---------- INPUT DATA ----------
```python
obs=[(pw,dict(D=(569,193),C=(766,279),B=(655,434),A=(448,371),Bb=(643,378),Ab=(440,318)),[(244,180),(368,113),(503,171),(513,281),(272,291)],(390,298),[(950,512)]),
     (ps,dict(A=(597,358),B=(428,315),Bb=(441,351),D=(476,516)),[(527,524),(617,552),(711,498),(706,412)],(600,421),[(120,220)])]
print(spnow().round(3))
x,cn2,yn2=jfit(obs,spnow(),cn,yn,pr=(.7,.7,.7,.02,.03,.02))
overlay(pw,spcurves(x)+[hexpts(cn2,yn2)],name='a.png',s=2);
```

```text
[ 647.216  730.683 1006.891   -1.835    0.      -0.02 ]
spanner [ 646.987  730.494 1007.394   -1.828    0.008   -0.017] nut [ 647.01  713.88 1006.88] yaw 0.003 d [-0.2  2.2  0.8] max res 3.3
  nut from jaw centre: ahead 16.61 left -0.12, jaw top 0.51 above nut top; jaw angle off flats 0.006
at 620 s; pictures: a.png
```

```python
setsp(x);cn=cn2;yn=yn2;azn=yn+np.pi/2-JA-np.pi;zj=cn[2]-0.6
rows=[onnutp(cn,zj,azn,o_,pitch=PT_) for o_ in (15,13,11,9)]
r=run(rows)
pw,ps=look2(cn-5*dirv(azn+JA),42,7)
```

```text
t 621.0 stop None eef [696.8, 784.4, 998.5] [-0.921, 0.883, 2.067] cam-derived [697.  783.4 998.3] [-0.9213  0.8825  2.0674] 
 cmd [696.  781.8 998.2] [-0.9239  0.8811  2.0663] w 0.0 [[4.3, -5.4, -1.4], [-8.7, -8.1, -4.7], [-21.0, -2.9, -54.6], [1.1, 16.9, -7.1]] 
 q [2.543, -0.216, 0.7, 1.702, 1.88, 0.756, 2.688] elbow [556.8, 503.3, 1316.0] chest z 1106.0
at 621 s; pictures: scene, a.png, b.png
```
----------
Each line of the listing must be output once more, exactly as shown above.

```python
obs=[(pw,dict(D=(569,193),C=(766,279),B=(655,434),A=(448,371),Bb=(643,378),Ab=(440,318)),[(244,180),(368,113),(503,171),(513,281),(272,291)],(390,298),[(950,512)]),
     (ps,dict(A=(597,358),B=(428,315),Bb=(441,351),D=(476,516)),[(527,524),(617,552),(711,498),(706,412)],(600,421),[(120,220)])]
print(spnow().round(3))
x,cn2,yn2=jfit(obs,spnow(),cn,yn,pr=(.7,.7,.7,.02,.03,.02))
overlay(pw,spcurves(x)+[hexpts(cn2,yn2)],name='a.png',s=2);
```

```text
[ 647.216  730.683 1006.891   -1.835    0.      -0.02 ]
spanner [ 646.987  730.494 1007.394   -1.828    0.008   -0.017] nut [ 647.01  713.88 1006.88] yaw 0.003 d [-0.2  2.2  0.8] max res 3.3
  nut from jaw centre: ahead 16.61 left -0.12, jaw top 0.51 above nut top; jaw angle off flats 0.006
at 620 s; pictures: a.png
```

```python
setsp(x);cn=cn2;yn=yn2;azn=yn+np.pi/2-JA-np.pi;zj=cn[2]-0.6
rows=[onnutp(cn,zj,azn,o_,pitch=PT_) for o_ in (15,13,11,9)]
r=run(rows)
pw,ps=look2(cn-5*dirv(azn+JA),42,7)
```

```text
t 621.0 stop None eef [696.8, 784.4, 998.5] [-0.921, 0.883, 2.067] cam-derived [697.  783.4 998.3] [-0.9213  0.8825  2.0674] 
 cmd [696.  781.8 998.2] [-0.9239  0.8811  2.0663] w 0.0 [[4.3, -5.4, -1.4], [-8.7, -8.1, -4.7], [-21.0, -2.9, -54.6], [1.1, 16.9, -7.1]] 
 q [2.543, -0.216, 0.7, 1.702, 1.88, 0.756, 2.688] elbow [556.8, 503.3, 1316.0] chest z 1106.0
at 621 s; pictures: scene, a.png, b.png
```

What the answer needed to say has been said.